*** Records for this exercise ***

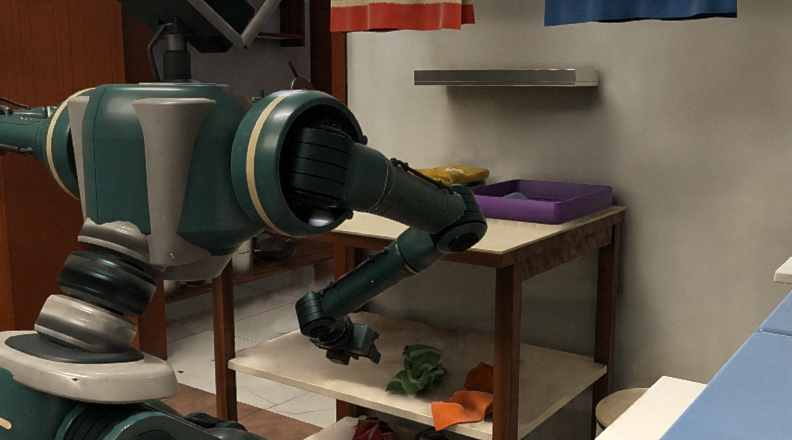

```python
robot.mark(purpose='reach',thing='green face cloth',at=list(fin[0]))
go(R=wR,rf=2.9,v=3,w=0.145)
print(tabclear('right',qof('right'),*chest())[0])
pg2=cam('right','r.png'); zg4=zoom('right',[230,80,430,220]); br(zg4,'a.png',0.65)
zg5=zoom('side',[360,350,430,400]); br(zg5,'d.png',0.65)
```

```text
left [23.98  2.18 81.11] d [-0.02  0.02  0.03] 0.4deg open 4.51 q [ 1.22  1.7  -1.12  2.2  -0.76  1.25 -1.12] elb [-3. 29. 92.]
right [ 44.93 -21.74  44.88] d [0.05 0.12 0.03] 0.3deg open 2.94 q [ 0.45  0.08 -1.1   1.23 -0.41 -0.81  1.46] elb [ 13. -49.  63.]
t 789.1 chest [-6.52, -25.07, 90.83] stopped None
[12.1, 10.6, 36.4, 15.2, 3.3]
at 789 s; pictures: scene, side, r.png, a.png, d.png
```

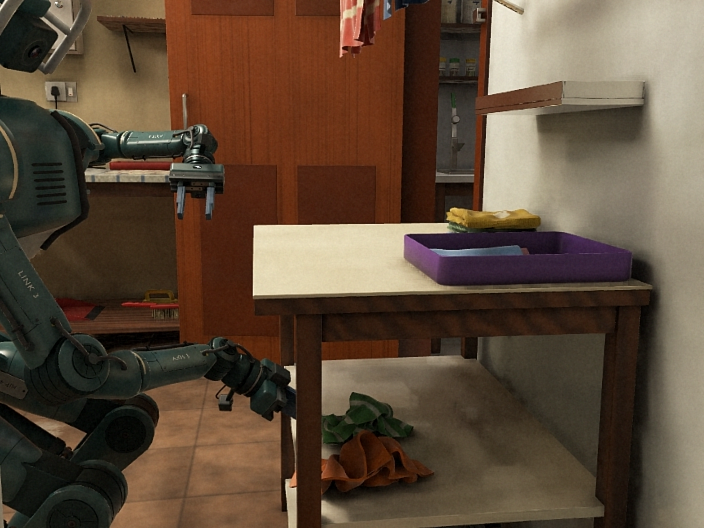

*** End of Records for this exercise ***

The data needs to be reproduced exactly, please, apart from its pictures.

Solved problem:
```python
robot.mark(purpose='reach',thing='green face cloth',at=list(fin[0]))
go(R=wR,rf=2.9,v=3,w=0.145)
print(tabclear('right',qof('right'),*chest())[0])
pg2=cam('right','r.png'); zg4=zoom('right',[230,80,430,220]); br(zg4,'a.png',0.65)
zg5=zoom('side',[360,350,430,400]); br(zg5,'d.png',0.65)
```

```text
left [23.98  2.18 81.11] d [-0.02  0.02  0.03] 0.4deg open 4.51 q [ 1.22  1.7  -1.12  2.2  -0.76  1.25 -1.12] elb [-3. 29. 92.]
right [ 44.93 -21.74  44.88] d [0.05 0.12 0.03] 0.3deg open 2.94 q [ 0.45  0.08 -1.1   1.23 -0.41 -0.81  1.46] elb [ 13. -49.  63.]
t 789.1 chest [-6.52, -25.07, 90.83] stopped None
[12.1, 10.6, 36.4, 15.2, 3.3]
at 789 s; pictures: scene, side, r.png, a.png, d.png
```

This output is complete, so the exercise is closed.